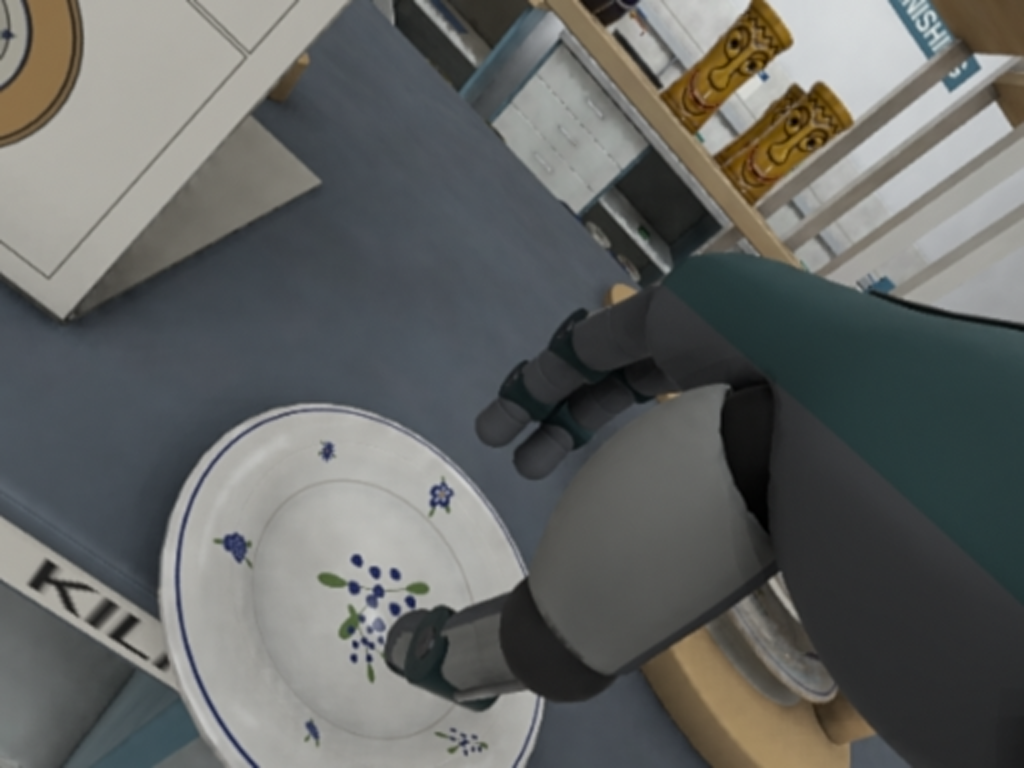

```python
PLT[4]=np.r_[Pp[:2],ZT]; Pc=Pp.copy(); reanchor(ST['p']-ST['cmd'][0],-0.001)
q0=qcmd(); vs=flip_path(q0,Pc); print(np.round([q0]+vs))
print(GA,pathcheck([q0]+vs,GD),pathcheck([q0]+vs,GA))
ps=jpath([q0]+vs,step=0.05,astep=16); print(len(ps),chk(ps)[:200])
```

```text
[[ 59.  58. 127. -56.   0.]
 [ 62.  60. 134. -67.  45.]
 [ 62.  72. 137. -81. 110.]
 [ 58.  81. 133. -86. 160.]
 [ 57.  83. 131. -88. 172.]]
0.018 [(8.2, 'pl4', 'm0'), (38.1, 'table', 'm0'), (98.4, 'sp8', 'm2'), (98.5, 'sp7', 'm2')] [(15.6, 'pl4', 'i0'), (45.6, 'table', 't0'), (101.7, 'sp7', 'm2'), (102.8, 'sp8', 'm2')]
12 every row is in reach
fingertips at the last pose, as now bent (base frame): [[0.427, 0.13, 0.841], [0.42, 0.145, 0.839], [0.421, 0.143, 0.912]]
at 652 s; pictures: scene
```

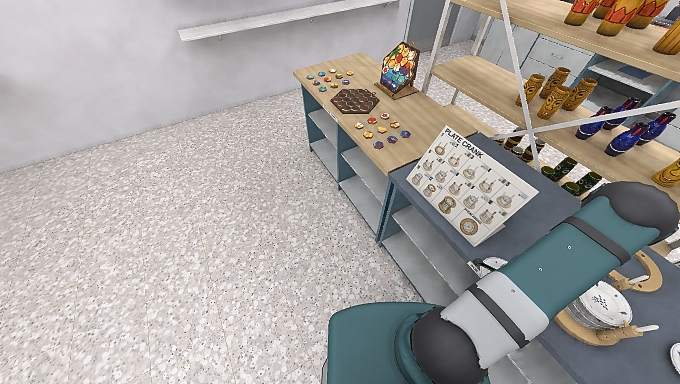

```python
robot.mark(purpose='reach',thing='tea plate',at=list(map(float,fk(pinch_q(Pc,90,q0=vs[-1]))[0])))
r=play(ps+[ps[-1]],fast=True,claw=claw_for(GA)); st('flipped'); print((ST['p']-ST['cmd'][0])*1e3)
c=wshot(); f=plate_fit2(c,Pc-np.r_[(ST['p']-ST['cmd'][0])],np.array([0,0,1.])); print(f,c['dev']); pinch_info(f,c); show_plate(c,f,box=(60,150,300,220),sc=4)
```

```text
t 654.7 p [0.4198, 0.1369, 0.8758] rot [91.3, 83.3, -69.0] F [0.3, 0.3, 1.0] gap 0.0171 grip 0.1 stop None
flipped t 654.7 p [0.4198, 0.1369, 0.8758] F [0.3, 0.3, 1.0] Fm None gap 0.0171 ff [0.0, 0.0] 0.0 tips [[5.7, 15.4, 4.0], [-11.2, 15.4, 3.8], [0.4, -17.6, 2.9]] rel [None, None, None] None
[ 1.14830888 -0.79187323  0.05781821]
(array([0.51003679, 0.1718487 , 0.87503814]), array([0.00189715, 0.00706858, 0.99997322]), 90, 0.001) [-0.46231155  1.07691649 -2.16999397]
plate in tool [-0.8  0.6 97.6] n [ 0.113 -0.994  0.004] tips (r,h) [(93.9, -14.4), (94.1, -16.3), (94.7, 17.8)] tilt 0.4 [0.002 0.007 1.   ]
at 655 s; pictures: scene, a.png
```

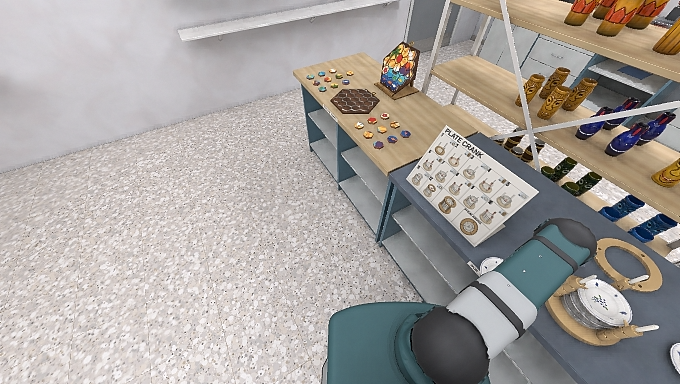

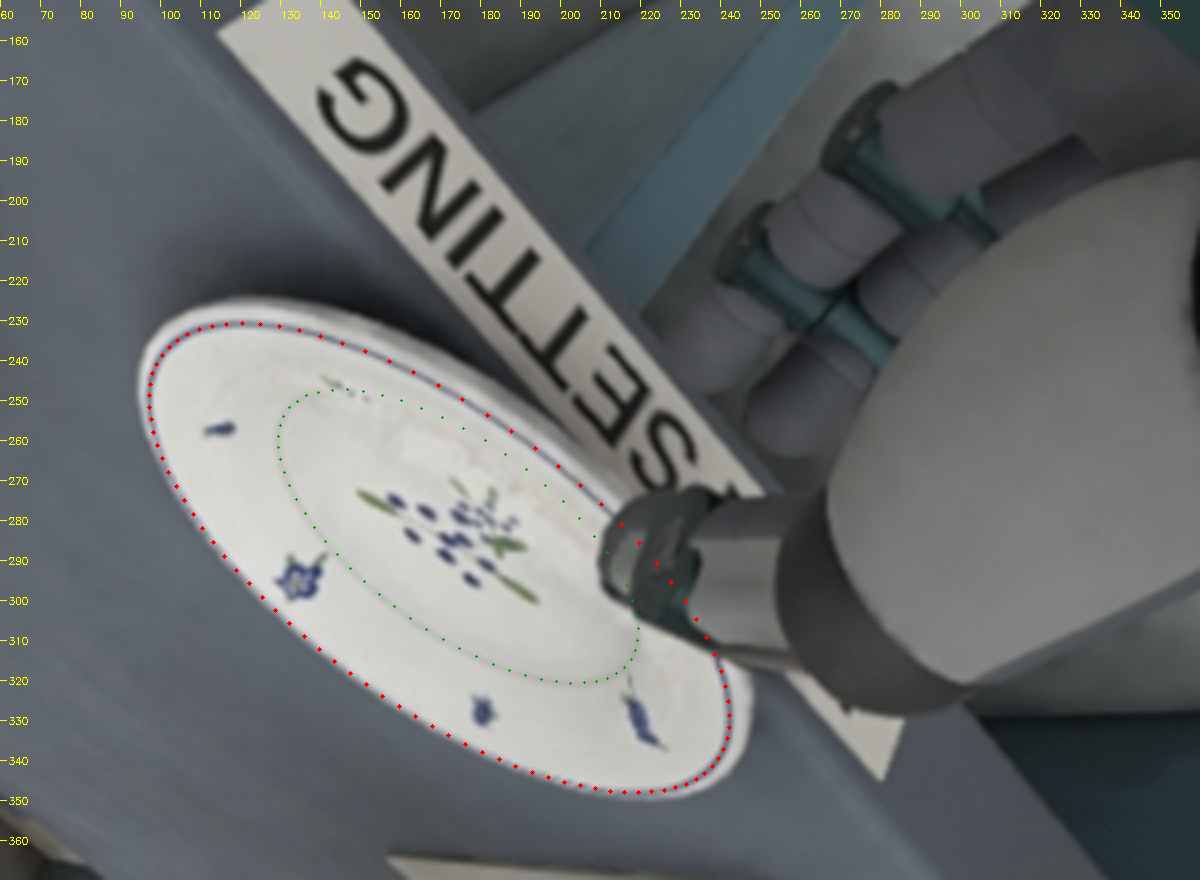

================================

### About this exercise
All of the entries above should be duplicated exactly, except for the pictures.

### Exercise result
```python
PLT[4]=np.r_[Pp[:2],ZT]; Pc=Pp.copy(); reanchor(ST['p']-ST['cmd'][0],-0.001)
q0=qcmd(); vs=flip_path(q0,Pc); print(np.round([q0]+vs))
print(GA,pathcheck([q0]+vs,GD),pathcheck([q0]+vs,GA))
ps=jpath([q0]+vs,step=0.05,astep=16); print(len(ps),chk(ps)[:200])
```

```text
[[ 59.  58. 127. -56.   0.]
 [ 62.  60. 134. -67.  45.]
 [ 62.  72. 137. -81. 110.]
 [ 58.  81. 133. -86. 160.]
 [ 57.  83. 131. -88. 172.]]
0.018 [(8.2, 'pl4', 'm0'), (38.1, 'table', 'm0'), (98.4, 'sp8', 'm2'), (98.5, 'sp7', 'm2')] [(15.6, 'pl4', 'i0'), (45.6, 'table', 't0'), (101.7, 'sp7', 'm2'), (102.8, 'sp8', 'm2')]
12 every row is in reach
fingertips at the last pose, as now bent (base frame): [[0.427, 0.13, 0.841], [0.42, 0.145, 0.839], [0.421, 0.143, 0.912]]
at 652 s; pictures: scene
```


```python
robot.mark(purpose='reach',thing='tea plate',at=list(map(float,fk(pinch_q(Pc,90,q0=vs[-1]))[0])))
r=play(ps+[ps[-1]],fast=True,claw=claw_for(GA)); st('flipped'); print((ST['p']-ST['cmd'][0])*1e3)
c=wshot(); f=plate_fit2(c,Pc-np.r_[(ST['p']-ST['cmd'][0])],np.array([0,0,1.])); print(f,c['dev']); pinch_info(f,c); show_plate(c,f,box=(60,150,300,220),sc=4)
```

```text
t 654.7 p [0.4198, 0.1369, 0.8758] rot [91.3, 83.3, -69.0] F [0.3, 0.3, 1.0] gap 0.0171 grip 0.1 stop None
flipped t 654.7 p [0.4198, 0.1369, 0.8758] F [0.3, 0.3, 1.0] Fm None gap 0.0171 ff [0.0, 0.0] 0.0 tips [[5.7, 15.4, 4.0], [-11.2, 15.4, 3.8], [0.4, -17.6, 2.9]] rel [None, None, None] None
[ 1.14830888 -0.79187323  0.05781821]
(array([0.51003679, 0.1718487 , 0.87503814]), array([0.00189715, 0.00706858, 0.99997322]), 90, 0.001) [-0.46231155  1.07691649 -2.16999397]
plate in tool [-0.8  0.6 97.6] n [ 0.113 -0.994  0.004] tips (r,h) [(93.9, -14.4), (94.1, -16.3), (94.7, 17.8)] tilt 0.4 [0.002 0.007 1.   ]
at 655 s; pictures: scene, a.png
```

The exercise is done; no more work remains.